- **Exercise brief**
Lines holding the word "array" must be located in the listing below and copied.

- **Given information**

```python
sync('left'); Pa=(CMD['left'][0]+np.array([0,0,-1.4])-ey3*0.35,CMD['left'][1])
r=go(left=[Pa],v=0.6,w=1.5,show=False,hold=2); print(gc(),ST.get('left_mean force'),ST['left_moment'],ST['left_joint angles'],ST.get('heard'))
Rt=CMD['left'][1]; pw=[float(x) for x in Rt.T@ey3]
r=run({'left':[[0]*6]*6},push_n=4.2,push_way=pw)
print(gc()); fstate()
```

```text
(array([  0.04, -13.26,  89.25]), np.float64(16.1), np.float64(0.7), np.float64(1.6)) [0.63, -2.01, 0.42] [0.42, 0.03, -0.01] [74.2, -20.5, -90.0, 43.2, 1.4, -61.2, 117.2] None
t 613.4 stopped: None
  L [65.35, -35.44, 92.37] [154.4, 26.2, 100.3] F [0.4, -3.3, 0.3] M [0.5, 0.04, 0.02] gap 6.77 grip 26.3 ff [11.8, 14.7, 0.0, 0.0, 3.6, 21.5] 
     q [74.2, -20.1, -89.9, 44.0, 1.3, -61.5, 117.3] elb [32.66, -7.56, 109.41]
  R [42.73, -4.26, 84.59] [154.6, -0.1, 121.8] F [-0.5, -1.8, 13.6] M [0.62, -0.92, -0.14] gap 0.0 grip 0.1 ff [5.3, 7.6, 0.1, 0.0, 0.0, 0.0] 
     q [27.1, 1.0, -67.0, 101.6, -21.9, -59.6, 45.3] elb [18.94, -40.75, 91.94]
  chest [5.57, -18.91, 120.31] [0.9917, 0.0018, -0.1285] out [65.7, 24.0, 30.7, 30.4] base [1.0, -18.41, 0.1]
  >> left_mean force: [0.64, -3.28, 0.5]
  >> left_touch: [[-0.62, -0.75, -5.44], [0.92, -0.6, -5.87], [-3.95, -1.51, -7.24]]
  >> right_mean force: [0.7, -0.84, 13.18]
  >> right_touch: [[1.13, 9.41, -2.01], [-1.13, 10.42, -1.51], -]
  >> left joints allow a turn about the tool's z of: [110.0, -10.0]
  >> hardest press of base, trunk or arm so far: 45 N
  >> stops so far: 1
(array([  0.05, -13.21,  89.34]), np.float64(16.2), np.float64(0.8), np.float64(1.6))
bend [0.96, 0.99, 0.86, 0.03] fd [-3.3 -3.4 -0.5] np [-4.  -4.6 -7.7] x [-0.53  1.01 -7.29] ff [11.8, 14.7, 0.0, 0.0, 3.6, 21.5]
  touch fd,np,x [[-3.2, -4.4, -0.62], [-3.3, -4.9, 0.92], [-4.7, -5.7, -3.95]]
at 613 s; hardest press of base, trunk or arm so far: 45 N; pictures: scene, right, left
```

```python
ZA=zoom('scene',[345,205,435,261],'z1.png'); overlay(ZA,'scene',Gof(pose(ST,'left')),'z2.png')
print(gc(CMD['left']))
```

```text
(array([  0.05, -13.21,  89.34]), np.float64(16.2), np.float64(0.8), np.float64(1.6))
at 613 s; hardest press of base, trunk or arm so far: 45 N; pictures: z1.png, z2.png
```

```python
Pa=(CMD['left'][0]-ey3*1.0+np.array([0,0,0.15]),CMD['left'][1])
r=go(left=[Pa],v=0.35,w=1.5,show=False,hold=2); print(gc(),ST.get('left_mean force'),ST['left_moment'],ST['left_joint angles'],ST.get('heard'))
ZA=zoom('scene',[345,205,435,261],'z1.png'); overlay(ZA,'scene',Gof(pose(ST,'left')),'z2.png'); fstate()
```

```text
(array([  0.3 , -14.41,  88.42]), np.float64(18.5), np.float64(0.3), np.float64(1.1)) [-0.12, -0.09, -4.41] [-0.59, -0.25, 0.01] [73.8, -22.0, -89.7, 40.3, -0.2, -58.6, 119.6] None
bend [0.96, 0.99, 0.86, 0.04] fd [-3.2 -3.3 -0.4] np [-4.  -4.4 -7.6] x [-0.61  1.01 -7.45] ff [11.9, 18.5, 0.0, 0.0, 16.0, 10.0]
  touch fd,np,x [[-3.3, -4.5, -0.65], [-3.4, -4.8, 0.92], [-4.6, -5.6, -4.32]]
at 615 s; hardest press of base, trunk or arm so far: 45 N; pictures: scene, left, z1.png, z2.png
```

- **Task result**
sync('left'); Pa=(CMD['left'][0]+np.array([0,0,-1.4])-ey3*0.35,CMD['left'][1])
(array([  0.04, -13.26,  89.25]), np.float64(16.1), np.float64(0.7), np.float64(1.6)) [0.63, -2.01, 0.42] [0.42, 0.03, -0.01] [74.2, -20.5, -90.0, 43.2, 1.4, -61.2, 117.2] None
(array([  0.05, -13.21,  89.34]), np.float64(16.2), np.float64(0.8), np.float64(1.6))
(array([  0.05, -13.21,  89.34]), np.float64(16.2), np.float64(0.8), np.float64(1.6))
Pa=(CMD['left'][0]-ey3*1.0+np.array([0,0,0.15]),CMD['left'][1])
(array([  0.3 , -14.41,  88.42]), np.float64(18.5), np.float64(0.3), np.float64(1.1)) [-0.12, -0.09, -4.41] [-0.59, -0.25, 0.01] [73.8, -22.0, -89.7, 40.3, -0.2, -58.6, 119.6] None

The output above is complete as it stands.